La «normalità» della ripresa
L’andamento dei consumi durevoli e i segnali che arrivano dal mercato immobiliare
La corsa del Pil italiano continua. I dati preliminari diffusi dall’Istat sono incoraggianti. Una ripresa che si sta stabilizzando fino a diventare «normale». A evidenziarla sono l’andamento durevole dei consumi e i segnali positivi che arrivano dal mercato immobiliare.

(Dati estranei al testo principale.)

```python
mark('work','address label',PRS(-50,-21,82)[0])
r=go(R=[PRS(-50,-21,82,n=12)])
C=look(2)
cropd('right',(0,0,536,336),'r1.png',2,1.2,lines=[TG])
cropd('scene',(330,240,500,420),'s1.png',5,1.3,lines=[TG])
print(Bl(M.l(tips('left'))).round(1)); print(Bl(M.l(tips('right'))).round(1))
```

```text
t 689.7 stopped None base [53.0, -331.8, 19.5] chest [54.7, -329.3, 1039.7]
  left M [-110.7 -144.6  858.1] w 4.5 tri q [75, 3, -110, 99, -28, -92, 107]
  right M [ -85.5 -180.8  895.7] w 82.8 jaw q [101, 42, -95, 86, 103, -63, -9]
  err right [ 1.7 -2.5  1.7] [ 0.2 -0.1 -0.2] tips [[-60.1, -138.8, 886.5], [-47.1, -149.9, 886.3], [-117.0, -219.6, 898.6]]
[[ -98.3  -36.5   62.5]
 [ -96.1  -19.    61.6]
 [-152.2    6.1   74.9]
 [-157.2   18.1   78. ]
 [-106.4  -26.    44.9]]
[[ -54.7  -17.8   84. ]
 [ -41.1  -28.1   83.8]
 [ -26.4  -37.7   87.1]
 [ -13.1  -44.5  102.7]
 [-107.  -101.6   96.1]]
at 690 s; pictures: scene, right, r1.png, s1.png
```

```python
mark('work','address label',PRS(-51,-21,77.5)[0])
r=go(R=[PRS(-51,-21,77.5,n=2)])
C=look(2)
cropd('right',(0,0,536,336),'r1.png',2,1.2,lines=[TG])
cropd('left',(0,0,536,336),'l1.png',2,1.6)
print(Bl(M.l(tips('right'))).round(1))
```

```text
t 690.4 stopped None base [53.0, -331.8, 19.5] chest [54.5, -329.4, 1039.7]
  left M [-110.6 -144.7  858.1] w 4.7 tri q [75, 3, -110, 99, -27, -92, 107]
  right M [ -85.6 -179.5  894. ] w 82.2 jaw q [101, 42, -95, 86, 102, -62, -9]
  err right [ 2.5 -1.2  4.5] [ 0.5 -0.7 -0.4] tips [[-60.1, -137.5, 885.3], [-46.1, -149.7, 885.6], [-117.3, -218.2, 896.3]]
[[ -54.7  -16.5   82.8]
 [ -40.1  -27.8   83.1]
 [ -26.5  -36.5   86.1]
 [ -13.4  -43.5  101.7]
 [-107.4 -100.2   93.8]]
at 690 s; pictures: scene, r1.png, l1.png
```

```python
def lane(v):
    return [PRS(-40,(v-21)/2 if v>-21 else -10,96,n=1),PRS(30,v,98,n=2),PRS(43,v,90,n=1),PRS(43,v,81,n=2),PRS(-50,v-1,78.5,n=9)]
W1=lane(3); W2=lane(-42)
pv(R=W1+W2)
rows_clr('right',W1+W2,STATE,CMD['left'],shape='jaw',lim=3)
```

Decimale dopo decimale la piccola corsa del Pil italiano continua. I dati preliminari diffusi ieri dall’Istat valgono molto sia per l’incremento quantitativo del terzo trimestre ma soprattutto perché preludono a un quarto trimestre ‘17 e a un primo ‘18 incoraggianti. L’ufficio studi di Intesa Sanpaolo, notoriamente prudente, ha infatti alzato la previsione sul Pil dell’intero ‘17 a +1,6% e quella per il 2018 a +1,3%. Oxford Economics è leggermente più ottimista sul ‘18 stimato in crescita dell’1,4%. Dal punto di vista delle caratteristiche di questa ripresa non ci sono cambiamenti rilevanti: restano decisive la spinta del commercio internazionale e la forza del nostro export e rimane anche sostanzialmente intatta la classifica europea che ci vede ancora, seppur relativamente, attardati. La media del Pil dell’eurozona a fine ‘17 sarà del +2,3% e a condizionarla saremo proprio noi italiani, altrimenti si attesterebbe a +2,5%.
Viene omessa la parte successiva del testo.